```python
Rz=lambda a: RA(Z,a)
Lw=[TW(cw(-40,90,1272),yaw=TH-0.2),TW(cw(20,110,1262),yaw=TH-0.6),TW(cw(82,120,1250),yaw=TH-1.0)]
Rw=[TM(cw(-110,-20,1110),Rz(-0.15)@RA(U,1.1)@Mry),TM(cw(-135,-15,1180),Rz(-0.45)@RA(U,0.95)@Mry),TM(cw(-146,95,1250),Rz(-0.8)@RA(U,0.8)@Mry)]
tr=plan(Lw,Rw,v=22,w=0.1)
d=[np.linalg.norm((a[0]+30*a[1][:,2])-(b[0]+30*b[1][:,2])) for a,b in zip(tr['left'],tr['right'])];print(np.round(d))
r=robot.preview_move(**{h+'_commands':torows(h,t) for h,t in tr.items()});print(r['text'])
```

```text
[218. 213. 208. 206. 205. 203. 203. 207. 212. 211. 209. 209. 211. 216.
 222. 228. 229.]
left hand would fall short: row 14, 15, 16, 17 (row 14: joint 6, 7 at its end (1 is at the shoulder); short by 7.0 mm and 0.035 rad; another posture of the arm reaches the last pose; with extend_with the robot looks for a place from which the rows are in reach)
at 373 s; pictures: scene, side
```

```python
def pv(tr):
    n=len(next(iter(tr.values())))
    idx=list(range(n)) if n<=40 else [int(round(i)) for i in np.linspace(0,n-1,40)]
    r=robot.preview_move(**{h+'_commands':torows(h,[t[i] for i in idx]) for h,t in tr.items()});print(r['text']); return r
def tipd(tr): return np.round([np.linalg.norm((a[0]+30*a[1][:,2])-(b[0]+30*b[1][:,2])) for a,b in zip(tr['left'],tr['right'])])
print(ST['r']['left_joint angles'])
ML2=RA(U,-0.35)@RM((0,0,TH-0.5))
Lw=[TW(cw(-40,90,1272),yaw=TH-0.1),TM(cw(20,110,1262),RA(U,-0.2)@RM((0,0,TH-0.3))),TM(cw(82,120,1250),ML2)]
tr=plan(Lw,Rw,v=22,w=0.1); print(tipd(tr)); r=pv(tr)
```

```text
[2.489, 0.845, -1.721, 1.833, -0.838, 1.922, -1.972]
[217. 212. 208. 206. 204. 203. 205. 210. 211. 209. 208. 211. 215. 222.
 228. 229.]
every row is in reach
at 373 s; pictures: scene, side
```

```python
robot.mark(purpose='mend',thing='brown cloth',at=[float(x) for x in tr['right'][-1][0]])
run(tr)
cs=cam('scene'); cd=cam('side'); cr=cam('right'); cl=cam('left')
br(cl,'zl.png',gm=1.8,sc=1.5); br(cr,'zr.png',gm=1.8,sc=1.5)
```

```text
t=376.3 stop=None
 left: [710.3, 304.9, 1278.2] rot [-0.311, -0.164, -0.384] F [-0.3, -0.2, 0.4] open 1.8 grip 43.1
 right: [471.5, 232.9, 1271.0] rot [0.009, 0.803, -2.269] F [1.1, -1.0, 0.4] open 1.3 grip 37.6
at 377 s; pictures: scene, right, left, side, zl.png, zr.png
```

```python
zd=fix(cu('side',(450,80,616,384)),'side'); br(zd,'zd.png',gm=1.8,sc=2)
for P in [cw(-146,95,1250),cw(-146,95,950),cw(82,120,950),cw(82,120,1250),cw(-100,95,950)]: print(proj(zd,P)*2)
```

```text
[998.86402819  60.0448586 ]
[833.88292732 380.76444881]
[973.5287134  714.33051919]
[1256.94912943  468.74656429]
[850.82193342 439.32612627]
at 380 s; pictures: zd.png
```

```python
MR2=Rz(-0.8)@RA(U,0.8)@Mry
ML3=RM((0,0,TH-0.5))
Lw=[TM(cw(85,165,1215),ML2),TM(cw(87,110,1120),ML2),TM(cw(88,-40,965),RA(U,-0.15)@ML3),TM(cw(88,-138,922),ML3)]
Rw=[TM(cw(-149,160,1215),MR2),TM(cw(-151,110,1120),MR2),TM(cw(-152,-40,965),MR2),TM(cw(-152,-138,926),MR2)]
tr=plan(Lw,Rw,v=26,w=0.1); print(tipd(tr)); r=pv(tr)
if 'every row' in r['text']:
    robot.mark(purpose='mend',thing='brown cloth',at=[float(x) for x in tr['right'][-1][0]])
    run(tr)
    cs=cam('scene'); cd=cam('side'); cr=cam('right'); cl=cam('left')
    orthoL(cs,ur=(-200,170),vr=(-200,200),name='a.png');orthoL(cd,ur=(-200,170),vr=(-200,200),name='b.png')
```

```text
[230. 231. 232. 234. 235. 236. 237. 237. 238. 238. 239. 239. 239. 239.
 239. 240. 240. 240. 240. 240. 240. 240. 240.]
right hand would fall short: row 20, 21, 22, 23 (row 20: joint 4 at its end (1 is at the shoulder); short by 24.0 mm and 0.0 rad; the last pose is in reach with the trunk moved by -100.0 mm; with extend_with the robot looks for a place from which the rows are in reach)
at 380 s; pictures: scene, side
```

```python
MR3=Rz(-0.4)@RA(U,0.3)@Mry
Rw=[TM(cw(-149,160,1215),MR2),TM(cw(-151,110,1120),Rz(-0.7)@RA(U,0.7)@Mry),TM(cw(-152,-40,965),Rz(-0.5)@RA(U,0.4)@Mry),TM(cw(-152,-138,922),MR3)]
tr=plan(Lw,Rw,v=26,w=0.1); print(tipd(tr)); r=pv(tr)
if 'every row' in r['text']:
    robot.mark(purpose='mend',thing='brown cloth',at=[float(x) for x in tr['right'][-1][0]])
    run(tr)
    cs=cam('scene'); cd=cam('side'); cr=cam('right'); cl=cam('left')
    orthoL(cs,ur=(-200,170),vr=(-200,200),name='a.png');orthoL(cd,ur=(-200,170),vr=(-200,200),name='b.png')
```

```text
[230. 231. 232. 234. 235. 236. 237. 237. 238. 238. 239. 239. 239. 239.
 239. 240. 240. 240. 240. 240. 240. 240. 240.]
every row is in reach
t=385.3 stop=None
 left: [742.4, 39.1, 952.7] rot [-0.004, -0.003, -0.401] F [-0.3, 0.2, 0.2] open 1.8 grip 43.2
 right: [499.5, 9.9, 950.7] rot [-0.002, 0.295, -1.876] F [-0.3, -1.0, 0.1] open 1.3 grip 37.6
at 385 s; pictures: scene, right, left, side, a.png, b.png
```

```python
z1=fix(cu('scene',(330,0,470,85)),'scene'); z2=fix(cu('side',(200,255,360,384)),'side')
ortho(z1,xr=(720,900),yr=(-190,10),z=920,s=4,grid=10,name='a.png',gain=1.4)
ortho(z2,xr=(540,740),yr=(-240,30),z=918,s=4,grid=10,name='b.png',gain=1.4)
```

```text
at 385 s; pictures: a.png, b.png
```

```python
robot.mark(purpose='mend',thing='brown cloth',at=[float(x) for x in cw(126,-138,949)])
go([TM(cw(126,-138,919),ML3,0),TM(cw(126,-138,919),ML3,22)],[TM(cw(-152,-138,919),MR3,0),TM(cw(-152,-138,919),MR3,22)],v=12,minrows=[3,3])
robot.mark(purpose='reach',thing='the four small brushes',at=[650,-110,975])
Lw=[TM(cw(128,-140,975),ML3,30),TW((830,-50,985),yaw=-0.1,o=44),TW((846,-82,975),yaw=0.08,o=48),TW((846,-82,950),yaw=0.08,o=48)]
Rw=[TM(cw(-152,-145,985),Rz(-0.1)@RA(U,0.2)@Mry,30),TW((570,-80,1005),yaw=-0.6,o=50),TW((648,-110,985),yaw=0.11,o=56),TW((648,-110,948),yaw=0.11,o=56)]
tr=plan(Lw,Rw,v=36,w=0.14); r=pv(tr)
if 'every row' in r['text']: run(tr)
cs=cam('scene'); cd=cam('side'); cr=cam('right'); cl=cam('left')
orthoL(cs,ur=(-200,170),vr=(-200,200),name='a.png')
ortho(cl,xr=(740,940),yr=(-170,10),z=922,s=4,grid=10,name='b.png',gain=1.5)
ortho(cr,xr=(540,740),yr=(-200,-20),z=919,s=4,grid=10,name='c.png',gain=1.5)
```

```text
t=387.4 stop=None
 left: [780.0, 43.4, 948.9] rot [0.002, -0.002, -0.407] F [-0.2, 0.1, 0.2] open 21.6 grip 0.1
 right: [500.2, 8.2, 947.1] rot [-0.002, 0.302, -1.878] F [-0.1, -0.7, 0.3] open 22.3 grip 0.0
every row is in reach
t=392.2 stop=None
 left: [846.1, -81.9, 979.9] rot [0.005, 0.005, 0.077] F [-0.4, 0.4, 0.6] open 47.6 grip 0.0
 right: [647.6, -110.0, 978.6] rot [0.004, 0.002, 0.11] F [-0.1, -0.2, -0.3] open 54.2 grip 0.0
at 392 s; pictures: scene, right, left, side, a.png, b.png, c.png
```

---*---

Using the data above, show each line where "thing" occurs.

robot.mark(purpose='mend',thing='brown cloth',at=[float(x) for x in tr['right'][-1][0]])
    robot.mark(purpose='mend',thing='brown cloth',at=[float(x) for x in tr['right'][-1][0]])
    robot.mark(purpose='mend',thing='brown cloth',at=[float(x) for x in tr['right'][-1][0]])
robot.mark(purpose='mend',thing='brown cloth',at=[float(x) for x in cw(126,-138,949)])
robot.mark(purpose='reach',thing='the four small brushes',at=[650,-110,975])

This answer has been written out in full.